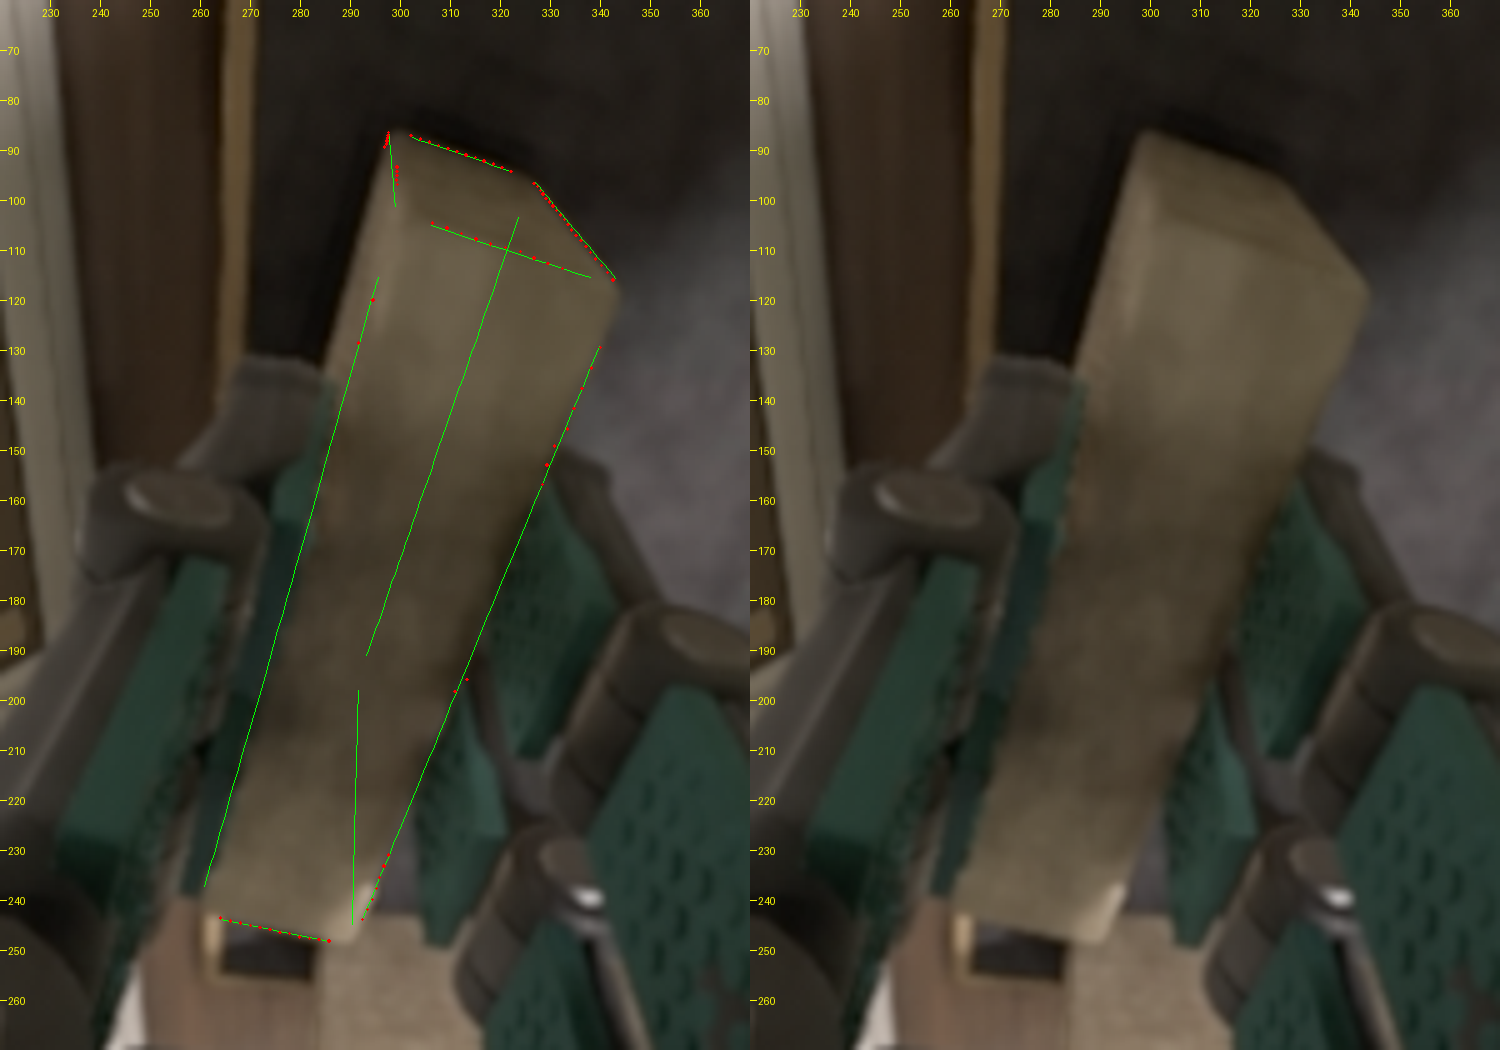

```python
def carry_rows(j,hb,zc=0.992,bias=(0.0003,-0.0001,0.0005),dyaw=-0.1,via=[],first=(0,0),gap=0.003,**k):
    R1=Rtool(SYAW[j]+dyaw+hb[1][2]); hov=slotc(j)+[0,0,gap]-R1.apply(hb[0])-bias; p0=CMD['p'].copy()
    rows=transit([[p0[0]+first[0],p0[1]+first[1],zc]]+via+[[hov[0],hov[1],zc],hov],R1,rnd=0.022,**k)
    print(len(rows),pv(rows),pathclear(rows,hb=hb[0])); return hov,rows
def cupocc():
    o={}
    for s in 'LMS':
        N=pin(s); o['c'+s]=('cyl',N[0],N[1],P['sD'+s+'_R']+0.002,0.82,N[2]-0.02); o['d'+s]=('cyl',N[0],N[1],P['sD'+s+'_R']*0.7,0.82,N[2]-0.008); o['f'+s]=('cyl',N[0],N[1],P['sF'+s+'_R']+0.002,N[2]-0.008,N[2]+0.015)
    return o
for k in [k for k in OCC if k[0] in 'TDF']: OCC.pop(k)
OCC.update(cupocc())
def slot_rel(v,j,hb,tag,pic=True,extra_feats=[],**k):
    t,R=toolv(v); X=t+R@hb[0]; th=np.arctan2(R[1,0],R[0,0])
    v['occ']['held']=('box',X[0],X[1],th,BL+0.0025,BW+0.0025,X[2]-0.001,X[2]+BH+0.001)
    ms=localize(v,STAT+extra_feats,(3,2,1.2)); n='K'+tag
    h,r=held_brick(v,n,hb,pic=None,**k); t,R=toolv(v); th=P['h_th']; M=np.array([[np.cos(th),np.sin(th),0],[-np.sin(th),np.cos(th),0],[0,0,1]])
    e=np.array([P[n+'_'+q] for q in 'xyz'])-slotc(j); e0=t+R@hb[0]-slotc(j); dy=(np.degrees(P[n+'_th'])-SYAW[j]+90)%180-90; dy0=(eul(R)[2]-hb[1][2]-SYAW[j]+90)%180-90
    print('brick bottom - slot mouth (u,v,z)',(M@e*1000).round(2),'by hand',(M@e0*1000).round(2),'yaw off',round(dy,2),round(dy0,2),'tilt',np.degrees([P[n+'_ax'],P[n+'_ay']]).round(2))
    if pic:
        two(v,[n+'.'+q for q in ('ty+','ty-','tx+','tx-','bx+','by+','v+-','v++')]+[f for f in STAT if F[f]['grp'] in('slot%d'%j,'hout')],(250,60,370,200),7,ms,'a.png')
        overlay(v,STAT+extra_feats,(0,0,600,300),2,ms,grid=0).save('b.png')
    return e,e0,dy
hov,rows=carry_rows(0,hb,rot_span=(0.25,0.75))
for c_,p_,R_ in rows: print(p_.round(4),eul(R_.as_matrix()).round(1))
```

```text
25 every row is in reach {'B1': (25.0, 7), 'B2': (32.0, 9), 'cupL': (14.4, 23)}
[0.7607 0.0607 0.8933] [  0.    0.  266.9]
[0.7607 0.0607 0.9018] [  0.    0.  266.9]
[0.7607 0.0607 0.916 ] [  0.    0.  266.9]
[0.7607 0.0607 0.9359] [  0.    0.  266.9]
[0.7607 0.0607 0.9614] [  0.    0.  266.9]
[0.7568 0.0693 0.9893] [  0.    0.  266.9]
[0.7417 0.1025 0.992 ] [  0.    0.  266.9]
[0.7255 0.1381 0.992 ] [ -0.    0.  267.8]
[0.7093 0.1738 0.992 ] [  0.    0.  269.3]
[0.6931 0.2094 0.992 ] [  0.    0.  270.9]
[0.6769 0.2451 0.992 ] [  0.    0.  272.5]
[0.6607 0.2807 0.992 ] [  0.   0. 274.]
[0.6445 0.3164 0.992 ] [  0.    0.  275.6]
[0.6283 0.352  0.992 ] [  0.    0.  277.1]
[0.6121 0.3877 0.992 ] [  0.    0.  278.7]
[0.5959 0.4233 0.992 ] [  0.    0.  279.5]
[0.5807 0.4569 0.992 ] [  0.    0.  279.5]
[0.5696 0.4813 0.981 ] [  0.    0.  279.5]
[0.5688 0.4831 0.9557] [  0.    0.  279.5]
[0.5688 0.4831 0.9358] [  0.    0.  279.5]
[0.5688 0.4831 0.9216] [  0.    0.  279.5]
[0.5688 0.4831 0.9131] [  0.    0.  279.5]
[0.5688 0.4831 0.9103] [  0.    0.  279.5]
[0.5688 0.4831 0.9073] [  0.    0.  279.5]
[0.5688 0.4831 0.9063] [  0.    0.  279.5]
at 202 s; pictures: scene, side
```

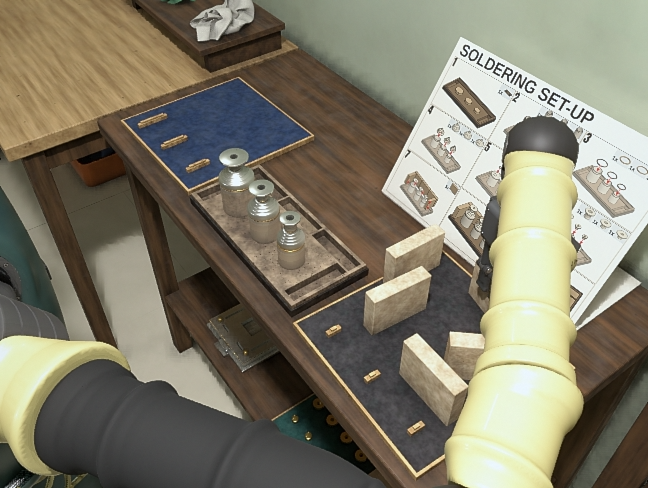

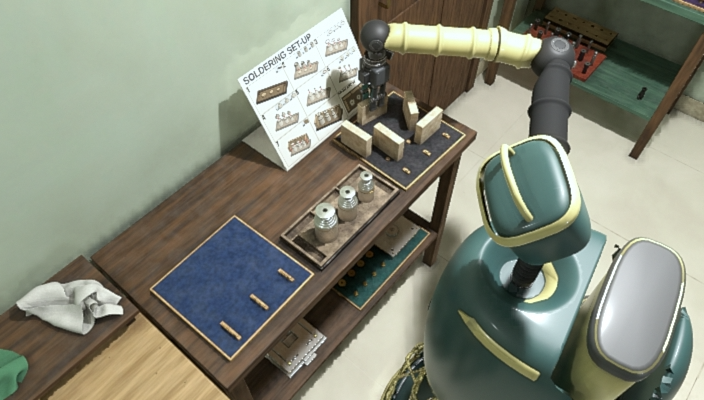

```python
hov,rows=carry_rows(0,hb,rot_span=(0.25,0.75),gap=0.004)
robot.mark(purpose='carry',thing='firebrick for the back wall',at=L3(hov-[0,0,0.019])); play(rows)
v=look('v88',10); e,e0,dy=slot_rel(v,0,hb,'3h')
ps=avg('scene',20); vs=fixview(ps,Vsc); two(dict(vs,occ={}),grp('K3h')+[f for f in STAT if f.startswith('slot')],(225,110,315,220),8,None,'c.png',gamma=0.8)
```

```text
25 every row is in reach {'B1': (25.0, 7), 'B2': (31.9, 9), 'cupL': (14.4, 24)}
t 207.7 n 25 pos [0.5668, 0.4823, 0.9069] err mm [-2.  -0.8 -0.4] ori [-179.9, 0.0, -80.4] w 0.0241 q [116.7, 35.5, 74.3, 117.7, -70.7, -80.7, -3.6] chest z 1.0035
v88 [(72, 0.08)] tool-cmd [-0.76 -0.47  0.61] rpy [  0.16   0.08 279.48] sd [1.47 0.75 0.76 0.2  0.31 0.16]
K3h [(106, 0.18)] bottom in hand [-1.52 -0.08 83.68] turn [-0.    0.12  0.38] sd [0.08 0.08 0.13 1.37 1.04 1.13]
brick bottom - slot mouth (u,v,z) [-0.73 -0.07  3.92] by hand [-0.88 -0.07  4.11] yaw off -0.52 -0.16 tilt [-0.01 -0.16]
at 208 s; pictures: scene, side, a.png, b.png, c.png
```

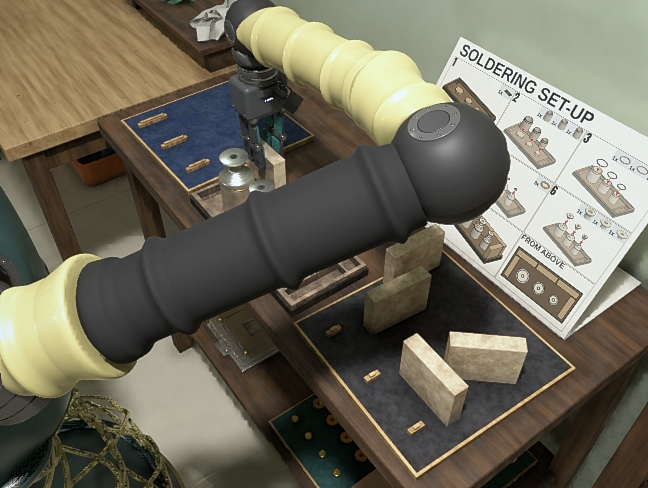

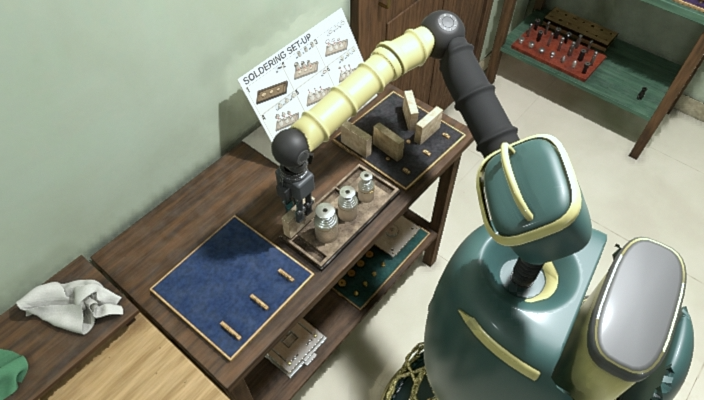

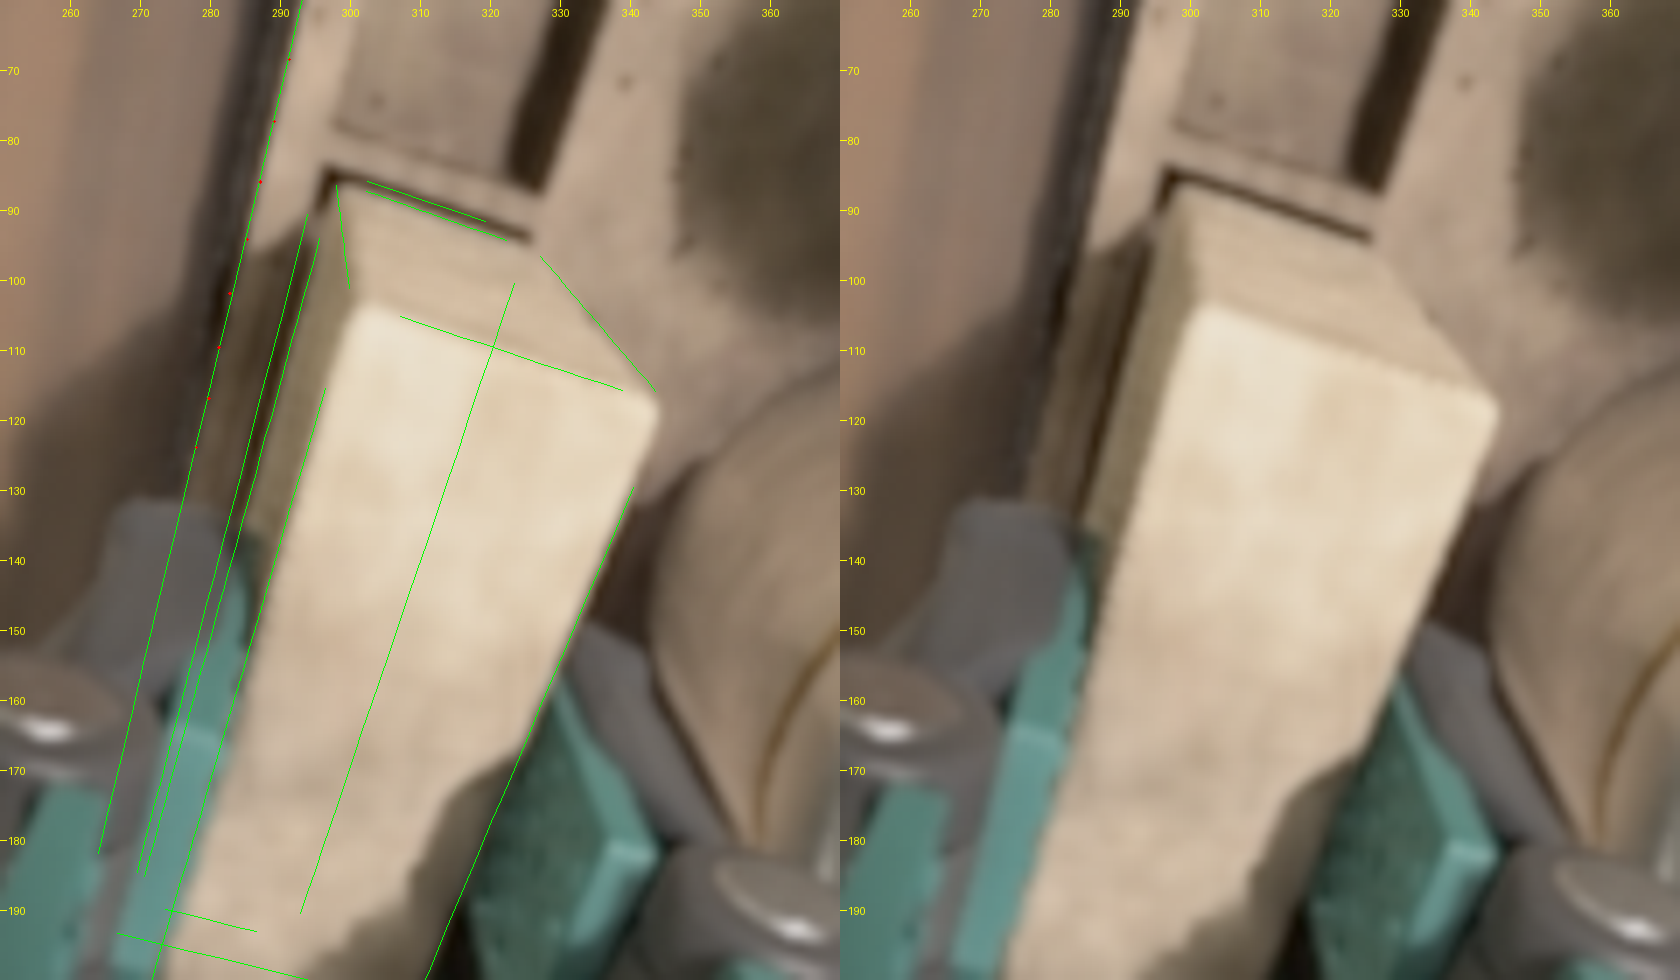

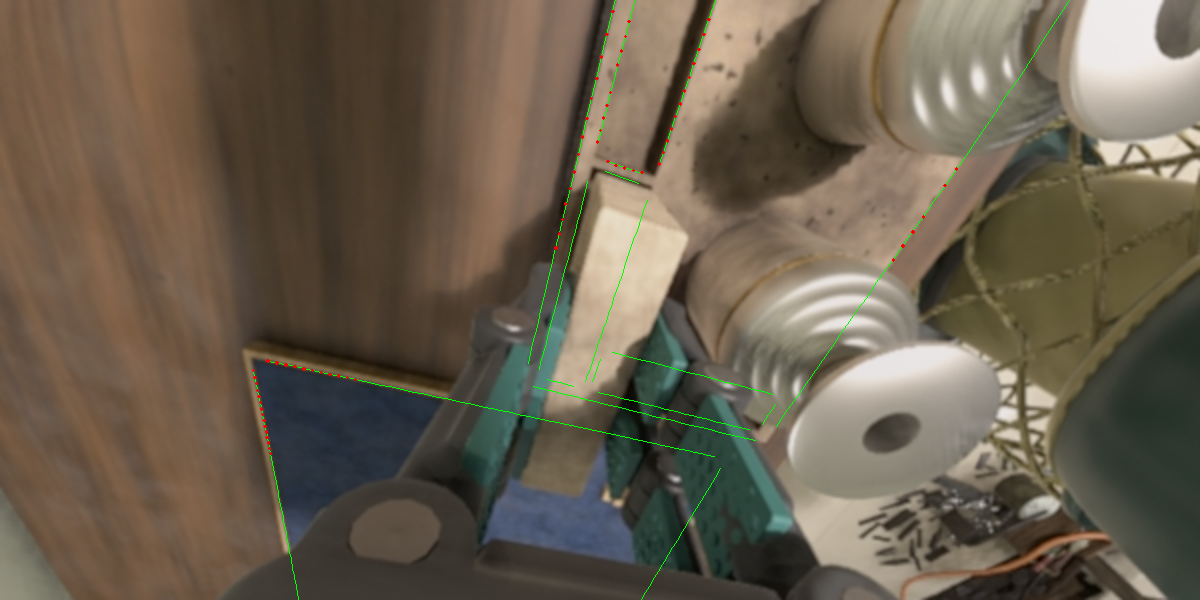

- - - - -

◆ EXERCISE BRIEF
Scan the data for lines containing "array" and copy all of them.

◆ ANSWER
    h,r=held_brick(v,n,hb,pic=None,**k); t,R=toolv(v); th=P['h_th']; M=np.array([[np.cos(th),np.sin(th),0],[-np.sin(th),np.cos(th),0],[0,0,1]])
    e=np.array([P[n+'_'+q] for q in 'xyz'])-slotc(j); e0=t+R@hb[0]-slotc(j); dy=(np.degrees(P[n+'_th'])-SYAW[j]+90)%180-90; dy0=(eul(R)[2]-hb[1][2]-SYAW[j]+90)%180-90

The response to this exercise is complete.